Now, I have to clarify two points. First, comparing Terlingua with modern evangelicalism is superficial. The point is not that evangelicalism needs to become an outdoor adventure company or sponsor a chili cook-off. The point is that Terlingua had to change to survive; evangelicalism will have to do the same. “Church culture matters,” write McKnight and Barringer in A Church Called TOV. “As we live in our culture and also into our culture, our culture begins to live in and into us. A good culture will shape us toward goodness; a toxic culture will shape us toward evil.” A church culture filled with American flags and patriotic songs will shape towards Christian nationalism; a church culture filled with a raging narcissistic and misogynist pastor will shape towards abuse and sexism; a church culture filled with white people and led only by white men will shape towards a culture that excludes and devalues people of color and women. But a church culture that nurtures empathy, justice, and service, includes women, and focuses on people over platform—as McKnight and Barringer write—can shape a culture that looks much more like Jesus.

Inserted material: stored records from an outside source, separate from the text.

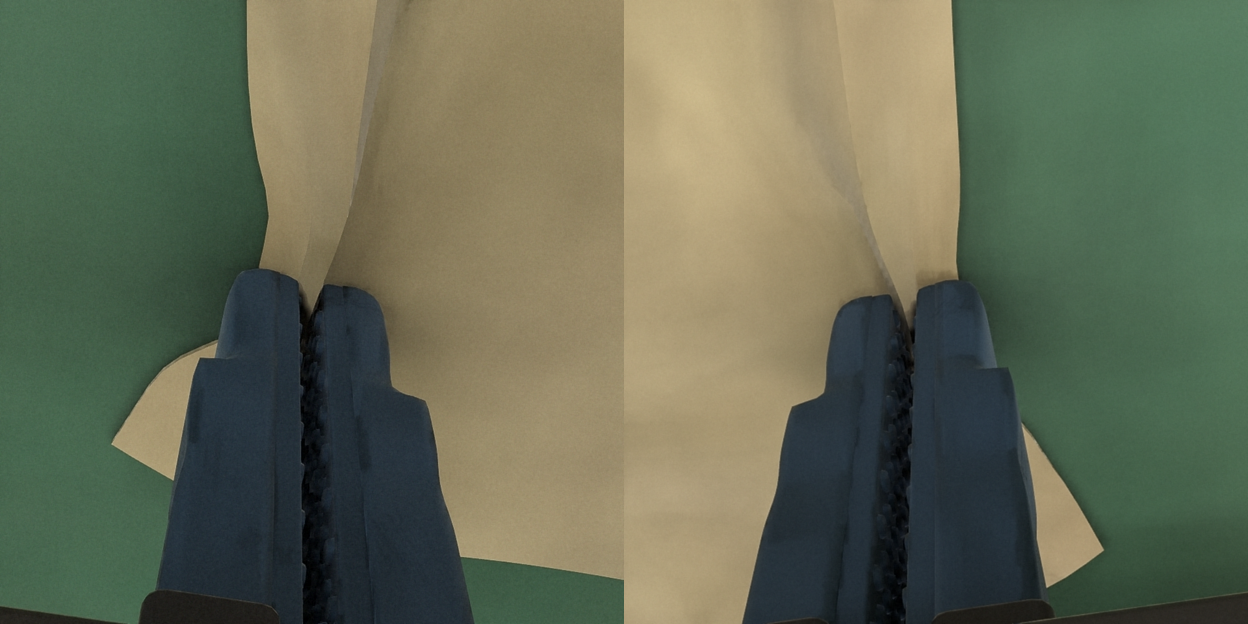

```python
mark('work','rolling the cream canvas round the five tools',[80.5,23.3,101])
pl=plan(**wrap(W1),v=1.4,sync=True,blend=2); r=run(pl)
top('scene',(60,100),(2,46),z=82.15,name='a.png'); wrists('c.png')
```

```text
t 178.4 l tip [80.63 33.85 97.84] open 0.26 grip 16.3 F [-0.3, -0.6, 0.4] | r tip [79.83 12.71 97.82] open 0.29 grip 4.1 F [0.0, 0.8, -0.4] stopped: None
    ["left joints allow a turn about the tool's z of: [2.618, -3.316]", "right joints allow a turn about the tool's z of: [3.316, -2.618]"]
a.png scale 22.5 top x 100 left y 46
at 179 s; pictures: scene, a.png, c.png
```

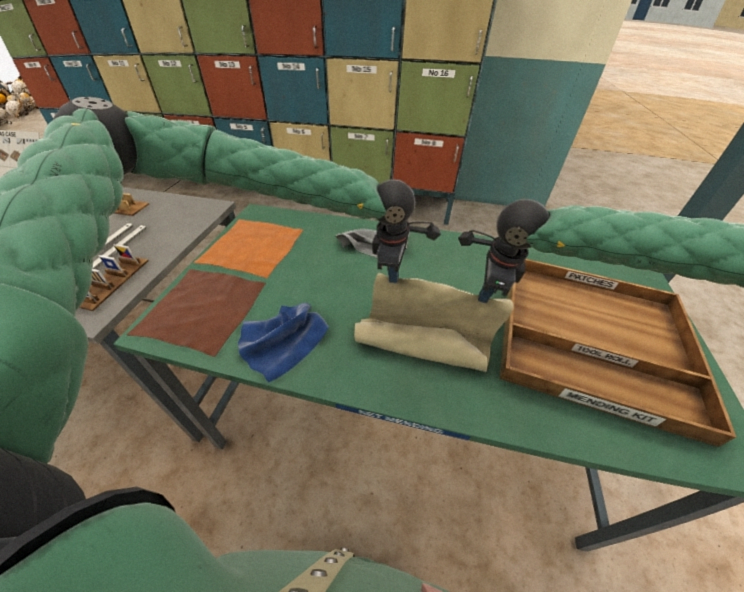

As for my second point, I am less invested in the survival of evangelicalism as a movement than I am in redeeming the evangelical witness. Ed Stetzer recently told NPR, “We [as evangelicals] need to make clear who we are. And our allegiance is to King Jesus, not to what boasting political leader might come next.” I’m not interested in the current, politically-motivated evangelicalism surviving; I am interested in reviving what evangelicals are supposed to be: gospel-centered. 

So is there hope for evangelicalism? Maybe. But not in the reality of evangelicalism today–often more a “white religious brand” (as Kristin DuMez quoted Dierdre Riggs) than a faith movement. I think the hope lies in what we have imagined (what we have hoped) evangelicals to be: Bible-believing, Jesus-centered activists.  Terlingua literally resurrected in the graveyard of a dead mining town; maybe an evangelicalism that looks more like what we have imagined can do the same.